Meteorologists say last week’s storms puts the state above normal, and call it ‘season-saving’

Jan 15, 2024, 6:13 PM | Updated: 6:43 pm

SALT LAKE CITY — KSL TV meteorologist Matt Johnson called last week’s storms a “season-saving storm cycle.”

Johnson says the week-long series of storms increased the state’s snowpack numbers from 73% to 102% of normal.

“This was big,” Johnson said. “To have northern Utah, where the brunt of the snow loading typically is on a snow year, to have it back where it should be, we couldn’t ask for more.”

The snowfall in the last week includes 86 inches in Alta, 80 inches in Solitude, Brighton 73 inches, and Powder Mountain 64 inches. That’s more than 7 feet of snow in some places.

“This storm cycle originally started January 4,” Johnson said. “If you factor in the numbers from January 4 until now, about 10 or 11 days, that’s 113 inches in Alta. That’s amazing.”

It’s also amazing when you consider what this means for the state’s water situation. According to the latest figures, that much snow will double Utah’s water in some areas, including Big Cottonwood Canyon.

KSL TV meteorologist Matt Johnson called last week’s storms a “season-saving storm cycle.” (Dan Rascon, KSL TV)

Last week’s storms put Utah at 7.2 inches of water this season, which is just above 100 percent.“It’s pretty significant,” said Hayden Mahan, a meteorologist with the National Weather Service in Salt Lake City. “Some areas doubled the amount of water. It was getting to the point where it was starting to look bleak. We needed this storm in order to catch us back up. We were not going to catch back up with a run-of-the-mill storm.”

Impact on reservoirs

Mahan says even though the state is well below last year’s record snowfall, reservoirs around the state are much more full than they were last year at this time.
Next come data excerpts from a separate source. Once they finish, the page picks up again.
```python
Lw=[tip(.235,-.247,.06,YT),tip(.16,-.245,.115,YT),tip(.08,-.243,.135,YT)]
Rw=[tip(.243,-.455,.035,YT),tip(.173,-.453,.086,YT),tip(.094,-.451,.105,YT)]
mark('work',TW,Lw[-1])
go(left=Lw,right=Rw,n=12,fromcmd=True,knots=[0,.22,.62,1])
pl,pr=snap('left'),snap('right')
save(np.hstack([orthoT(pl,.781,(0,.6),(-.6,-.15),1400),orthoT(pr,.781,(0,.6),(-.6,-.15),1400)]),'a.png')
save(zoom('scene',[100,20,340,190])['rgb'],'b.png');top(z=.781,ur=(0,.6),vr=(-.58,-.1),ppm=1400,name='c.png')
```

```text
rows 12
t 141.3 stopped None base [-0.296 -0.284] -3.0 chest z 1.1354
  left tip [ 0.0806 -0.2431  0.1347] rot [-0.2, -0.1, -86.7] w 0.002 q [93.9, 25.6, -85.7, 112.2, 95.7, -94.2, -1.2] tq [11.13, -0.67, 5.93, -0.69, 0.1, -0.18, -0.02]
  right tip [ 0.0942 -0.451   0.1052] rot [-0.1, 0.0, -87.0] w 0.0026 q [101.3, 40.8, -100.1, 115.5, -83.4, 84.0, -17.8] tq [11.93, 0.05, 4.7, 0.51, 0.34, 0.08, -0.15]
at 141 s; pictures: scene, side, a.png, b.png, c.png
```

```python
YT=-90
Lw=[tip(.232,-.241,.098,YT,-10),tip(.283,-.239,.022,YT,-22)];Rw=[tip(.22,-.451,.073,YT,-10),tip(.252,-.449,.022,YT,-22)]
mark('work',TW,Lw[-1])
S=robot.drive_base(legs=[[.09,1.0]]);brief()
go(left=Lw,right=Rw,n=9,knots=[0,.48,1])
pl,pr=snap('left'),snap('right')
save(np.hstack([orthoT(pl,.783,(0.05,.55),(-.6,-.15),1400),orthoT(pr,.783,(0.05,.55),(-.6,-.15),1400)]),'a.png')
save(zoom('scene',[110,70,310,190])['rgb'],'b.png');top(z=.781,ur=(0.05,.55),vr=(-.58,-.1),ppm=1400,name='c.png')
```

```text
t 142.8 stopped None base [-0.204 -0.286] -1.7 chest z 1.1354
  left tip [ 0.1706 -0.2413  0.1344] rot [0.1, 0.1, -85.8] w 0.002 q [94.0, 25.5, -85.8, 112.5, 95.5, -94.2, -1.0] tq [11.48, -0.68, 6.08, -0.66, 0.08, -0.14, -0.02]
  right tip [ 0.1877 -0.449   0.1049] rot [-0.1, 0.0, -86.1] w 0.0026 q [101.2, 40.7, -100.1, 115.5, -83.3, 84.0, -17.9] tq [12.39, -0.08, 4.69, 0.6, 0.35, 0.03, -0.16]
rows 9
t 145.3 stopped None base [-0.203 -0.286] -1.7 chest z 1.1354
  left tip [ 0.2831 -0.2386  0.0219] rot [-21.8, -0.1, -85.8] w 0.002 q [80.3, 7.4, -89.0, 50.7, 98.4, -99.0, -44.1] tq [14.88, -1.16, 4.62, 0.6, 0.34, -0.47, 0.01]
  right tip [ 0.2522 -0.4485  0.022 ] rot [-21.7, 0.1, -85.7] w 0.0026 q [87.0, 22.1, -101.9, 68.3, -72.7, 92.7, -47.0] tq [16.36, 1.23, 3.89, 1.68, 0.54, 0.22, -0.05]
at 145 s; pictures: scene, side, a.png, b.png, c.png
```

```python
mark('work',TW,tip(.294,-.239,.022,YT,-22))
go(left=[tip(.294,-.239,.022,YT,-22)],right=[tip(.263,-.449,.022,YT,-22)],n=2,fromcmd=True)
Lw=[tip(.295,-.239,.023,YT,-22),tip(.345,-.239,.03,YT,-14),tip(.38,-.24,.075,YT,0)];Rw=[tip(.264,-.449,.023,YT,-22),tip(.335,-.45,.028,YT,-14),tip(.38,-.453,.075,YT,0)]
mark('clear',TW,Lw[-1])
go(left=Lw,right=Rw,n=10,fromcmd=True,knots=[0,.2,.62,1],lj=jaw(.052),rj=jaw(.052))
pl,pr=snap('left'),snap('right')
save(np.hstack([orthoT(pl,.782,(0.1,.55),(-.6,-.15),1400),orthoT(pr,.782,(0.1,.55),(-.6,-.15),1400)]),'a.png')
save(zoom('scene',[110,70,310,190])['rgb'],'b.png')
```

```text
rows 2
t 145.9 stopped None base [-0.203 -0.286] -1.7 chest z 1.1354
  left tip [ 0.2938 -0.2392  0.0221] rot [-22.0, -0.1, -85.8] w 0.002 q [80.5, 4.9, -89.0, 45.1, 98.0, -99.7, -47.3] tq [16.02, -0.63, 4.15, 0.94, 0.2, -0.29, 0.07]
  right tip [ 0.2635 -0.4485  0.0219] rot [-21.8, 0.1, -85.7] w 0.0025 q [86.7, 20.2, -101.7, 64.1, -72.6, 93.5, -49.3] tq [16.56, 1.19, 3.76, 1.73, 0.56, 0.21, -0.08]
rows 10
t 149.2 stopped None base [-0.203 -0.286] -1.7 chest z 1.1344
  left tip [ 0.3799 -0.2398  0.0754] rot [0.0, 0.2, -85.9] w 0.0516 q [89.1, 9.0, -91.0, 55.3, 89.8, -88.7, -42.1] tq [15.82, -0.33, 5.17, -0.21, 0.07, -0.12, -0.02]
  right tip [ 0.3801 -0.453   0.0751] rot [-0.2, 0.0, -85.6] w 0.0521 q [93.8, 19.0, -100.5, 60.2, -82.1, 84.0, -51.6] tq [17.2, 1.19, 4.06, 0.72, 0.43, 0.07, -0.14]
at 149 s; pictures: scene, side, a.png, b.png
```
He says right now they are at about 80%. Compared to this time last year, reservoirs were at about 40%.

“We actually have less capacity to hold extra water,” Mahan said. “So this will be important when it comes run off season of how much water we can take before we have to start releasing water.”

But then again, a lot can happen with Mother Nature between now and May.

“We still have a long way to go,” he said.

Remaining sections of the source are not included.